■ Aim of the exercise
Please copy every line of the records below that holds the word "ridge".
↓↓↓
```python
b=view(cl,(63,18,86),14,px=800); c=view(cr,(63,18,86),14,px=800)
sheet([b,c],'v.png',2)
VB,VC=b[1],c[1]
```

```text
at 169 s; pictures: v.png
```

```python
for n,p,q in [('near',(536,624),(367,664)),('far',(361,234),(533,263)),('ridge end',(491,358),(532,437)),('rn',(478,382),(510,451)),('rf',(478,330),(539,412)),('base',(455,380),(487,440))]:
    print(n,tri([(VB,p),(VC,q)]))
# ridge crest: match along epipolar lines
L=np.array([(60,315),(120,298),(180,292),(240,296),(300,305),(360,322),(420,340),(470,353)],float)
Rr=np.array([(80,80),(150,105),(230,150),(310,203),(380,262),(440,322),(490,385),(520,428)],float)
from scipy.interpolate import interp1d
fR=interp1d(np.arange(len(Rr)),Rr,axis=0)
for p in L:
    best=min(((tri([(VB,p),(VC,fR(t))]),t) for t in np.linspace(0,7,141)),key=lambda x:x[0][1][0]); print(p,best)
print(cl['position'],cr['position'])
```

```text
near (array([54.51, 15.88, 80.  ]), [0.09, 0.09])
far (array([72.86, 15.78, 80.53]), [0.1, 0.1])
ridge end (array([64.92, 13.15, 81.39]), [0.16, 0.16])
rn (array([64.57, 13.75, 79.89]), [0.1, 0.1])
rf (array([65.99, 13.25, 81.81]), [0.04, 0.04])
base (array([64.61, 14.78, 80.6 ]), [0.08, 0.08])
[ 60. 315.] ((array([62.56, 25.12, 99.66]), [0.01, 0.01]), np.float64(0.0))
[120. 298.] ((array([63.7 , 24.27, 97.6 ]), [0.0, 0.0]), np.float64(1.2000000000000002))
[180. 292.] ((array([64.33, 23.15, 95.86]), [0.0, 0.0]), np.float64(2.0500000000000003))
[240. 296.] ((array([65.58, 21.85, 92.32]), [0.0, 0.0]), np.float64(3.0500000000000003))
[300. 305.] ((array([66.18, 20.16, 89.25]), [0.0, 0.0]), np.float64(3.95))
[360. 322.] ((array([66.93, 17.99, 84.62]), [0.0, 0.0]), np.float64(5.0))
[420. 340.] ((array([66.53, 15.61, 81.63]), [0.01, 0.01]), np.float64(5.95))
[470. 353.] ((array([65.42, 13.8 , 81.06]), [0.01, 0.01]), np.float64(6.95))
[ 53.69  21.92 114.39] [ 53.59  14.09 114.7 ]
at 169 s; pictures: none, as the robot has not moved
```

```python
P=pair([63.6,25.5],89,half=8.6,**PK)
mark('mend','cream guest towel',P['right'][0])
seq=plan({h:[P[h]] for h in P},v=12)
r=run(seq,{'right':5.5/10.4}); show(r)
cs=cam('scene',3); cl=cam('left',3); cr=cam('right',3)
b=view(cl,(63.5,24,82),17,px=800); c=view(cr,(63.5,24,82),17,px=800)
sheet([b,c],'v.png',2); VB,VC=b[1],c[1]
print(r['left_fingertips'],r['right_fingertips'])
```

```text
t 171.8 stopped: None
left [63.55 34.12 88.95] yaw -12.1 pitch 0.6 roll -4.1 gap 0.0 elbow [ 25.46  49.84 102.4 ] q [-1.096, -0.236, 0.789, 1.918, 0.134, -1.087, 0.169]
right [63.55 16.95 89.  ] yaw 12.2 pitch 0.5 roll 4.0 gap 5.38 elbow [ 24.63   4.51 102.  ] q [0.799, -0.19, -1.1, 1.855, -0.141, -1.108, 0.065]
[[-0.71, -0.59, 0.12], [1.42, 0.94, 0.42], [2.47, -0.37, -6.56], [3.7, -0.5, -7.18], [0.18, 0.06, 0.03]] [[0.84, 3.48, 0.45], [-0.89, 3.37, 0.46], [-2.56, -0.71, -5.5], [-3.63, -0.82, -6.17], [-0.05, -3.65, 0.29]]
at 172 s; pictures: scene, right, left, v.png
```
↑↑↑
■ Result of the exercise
for n,p,q in [('near',(536,624),(367,664)),('far',(361,234),(533,263)),('ridge end',(491,358),(532,437)),('rn',(478,382),(510,451)),('rf',(478,330),(539,412)),('base',(455,380),(487,440))]:
# ridge crest: match along epipolar lines
ridge end (array([64.92, 13.15, 81.39]), [0.16, 0.16])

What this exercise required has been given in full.